By Todd Wilkinson EBS Environmental Columnist
Rick Langton Reese died Jan. 9 in Bozeman. He may not be a household name to young readers familiar with the famous constellation of conservationists synonymous with Greater Yellowstone Ecosystem.
If true, the lack of association is ironic because he and his cohort of conservation contemporaries literally put the Greater Yellowstone Ecosystem on the map—a feat taken for granted but in its day was globally momentous.
Reese has played not only a seminal role in popularizing the modern concept of “Greater Yellowstone”—he was the first to write a book about it—but for decades he has insisted that whenever possible the three words should always be presented fully in tandem.
“Greater” as in signifying there is much more happening beyond the primary focal point.

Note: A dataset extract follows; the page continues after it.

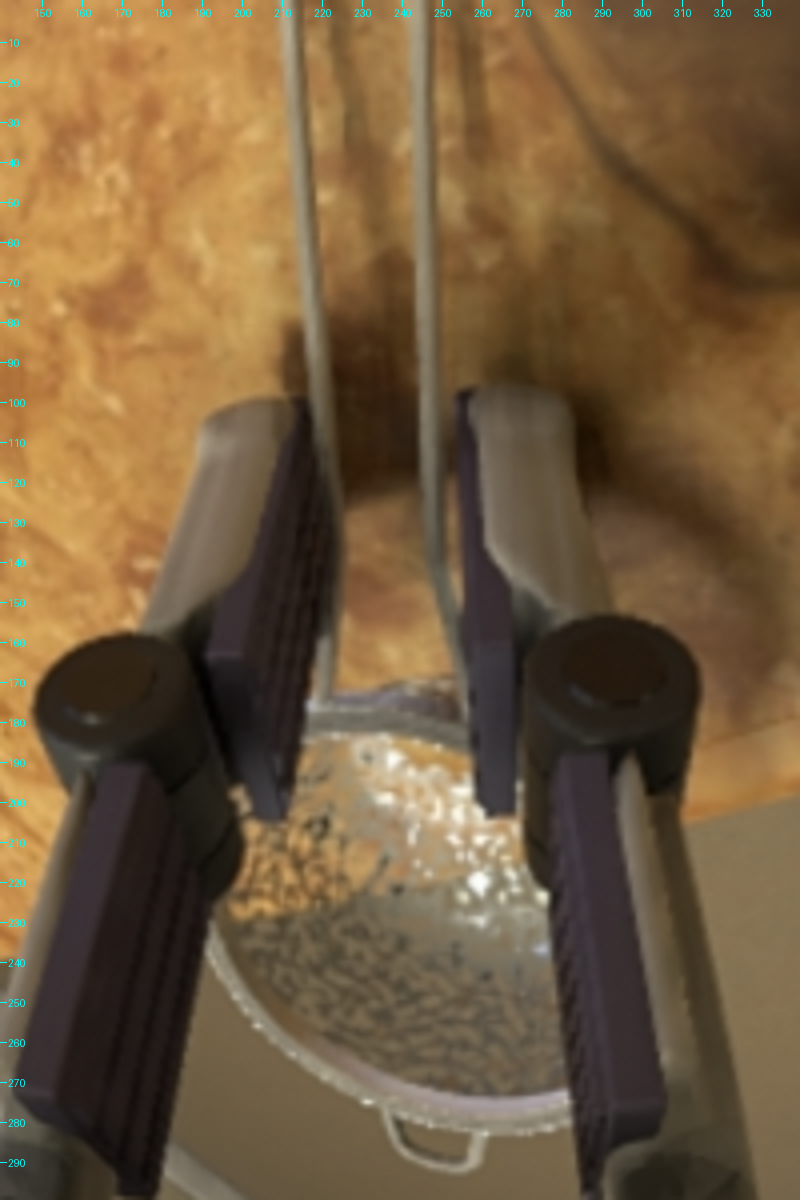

“Yellowstone” as in it being our first national park, the cradle of an American conservation ethic that has been emulated around the world, and that its health is dependent not only on interior factors but forces occurring around it.
Lastly, “Ecosystem,” indicating this region of seamless, interconnected mountain ranges, rivers and vales, wildlife migrations and scenic landscapes that stir our imagination, is analogous to a human body. The rivers of Greater Yellowstone are like a circulatory system moving around water, the essential lifeblood; wildlife migrations are equivalent to a pulmonary system and mountains and vales, encompassing public and private lands, serve as essential bone and connective tissue. Underlying all of this is a geo-hydro-thermal system that is manifested as geysers, hot springs and fumaroles, some 10,000 in Yellowstone, that represent the largest still-functioning congregation of those phenomena on Earth.
The Greater Yellowstone Ecosystem encompasses all of the above and many other moving and stationary parts. What’s extraordinary is that such things only persist in an interrelated way because they have not yet been impaired by various kinds of human activity.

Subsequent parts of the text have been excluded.